Mr Rahimi did not disclose how Iran intended to carry out its threat and his
government did not go so far as to repeat the fatwa issued by Ayatollah
Ruhollah Khomeini against Sir Salman Rushdie in 1989 for his depiction of
Mohammed in “The Satanic Verses”.
Islamist leaders have appeared determined to draw a link between the two
cases. A day after a senior Iranian cleric raised the bounty on the author’s
head, Hassan Nasrallah, the leader of Hizbollah, denounced the film as an
ever greater insult to Islam than “The Satanic Verses”.
Responding to his call for a demonstration of public anger in Lebanon,
thousands of followers of the Shia militant group, which is funded and armed
by Iran, massed in the slums of south Beirut.
“The whole world needs to see your anger on your faces, in your fists and your
shouts,” Sheikh Nasrallah said.
“The whole world should know that the Prophet has followers who will not be
silent in the face of humiliation.”
President Barack Obama has raised alerts at 65 US embassies and consulates in
the past week and approved the removal yesterday of 100 embassy staff
members and American citizens from Tunisia after the US embassy was attacked
last week. The US also warned against travel to Lebanon.
More than 1,000 members of the Tunisian security forces yesterday surrounded
the al-Fatah mosque, where a Salafist leader wanted by police over clashes
at the US embassy was meeting hundreds of followers. Across the region, some
demonstrations have been spontaneous, but many have been called by leaders
of religious parties seeking to advance their Islamist credentials.
Hundreds of protesters demonstrating against the film torched a press club and
a government building in the northwestern Pakistani town of Wari, setting
off clashes with police that killed one demonstrator and wounded several
others. Another was killed in Karachi. Raja Pervez Ashraf, the prime
minister, later ordered the suspension of YouTube, where what he called the
“blasphemous” video has been easily viewed.
Protests also turned violent outside the Camp Phoenix US military base in
Kabul, where about 800 protesters burned cars and threw rocks, injuring
about 20 riot policemen. Many in the crowd shouted “Death to America!”
Hundreds clashed with police outside the US embassy in Jakarta, hurling rocks
and firebombs and setting tires alight. It was the first violence seen in
the world’s most populous Muslim country in reaction to the film.
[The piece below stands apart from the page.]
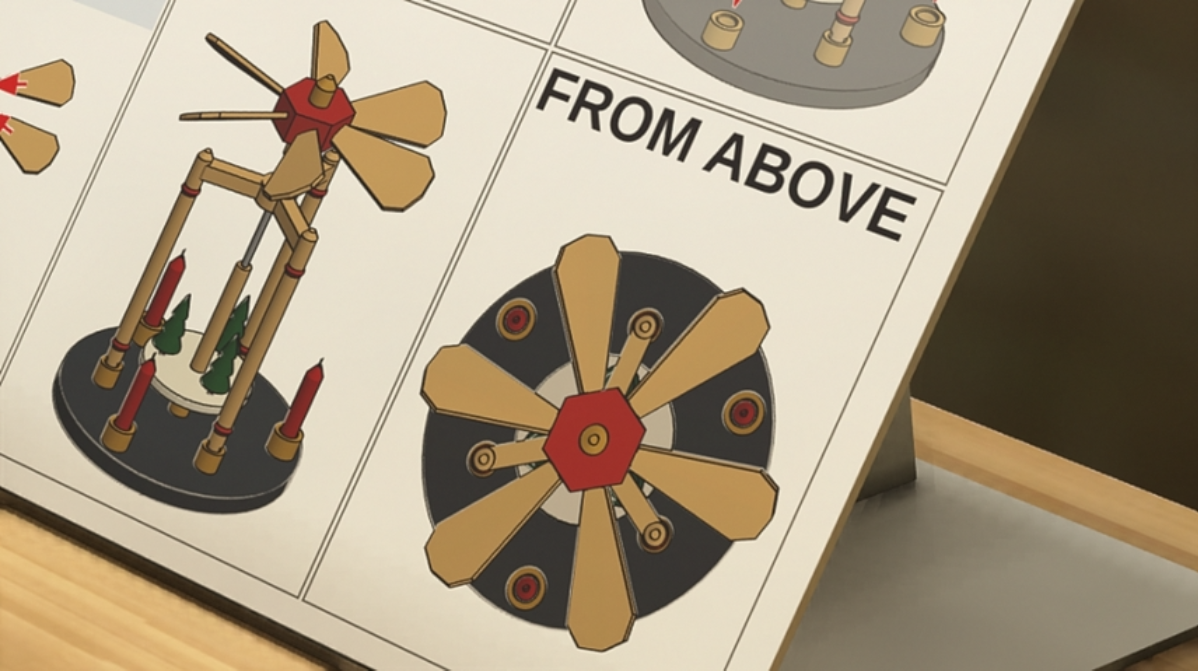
Four Americans, including Chris Stevens, the US ambassador to Libya, were last
week killed in an attack by armed militants on the US consulate in Benghazi
amid a protest against the video. At least another five people have died
subsequent protests.
First posted online in July, the film was ignored until a14-minute trailer was
translated into Arabic and then featured in a news report by a Islamist
broadcaster in Egypt.
In Europe, fringe groups who are in favour of the film are now beginning to
pose a freedom of speech dilemma for leaders, who have denounced the work as
crass and insensitive while calling for restraint from protestors.
Angela Merkel, the German Chancellor, said the authorities in her country,
which has a sizeable Muslim minority, saw “good reason” for banning the
film.
“It’s not about banning the film itself but about whether the public screening
would endanger public safety,” said Mrs Merkel, after a far-Right group said
it planned to show the film publicly.
On the weekend Germany forbade Terry Jones, the American pastor who sparked
Arab outrage when he burned Korans on the ninth anniversary of the September
11 attacks, from entering the country.
Germany has already withdrawn some staff from its embassy in Khartoum, Sudan,
which was attacked on Friday along with the British embassy.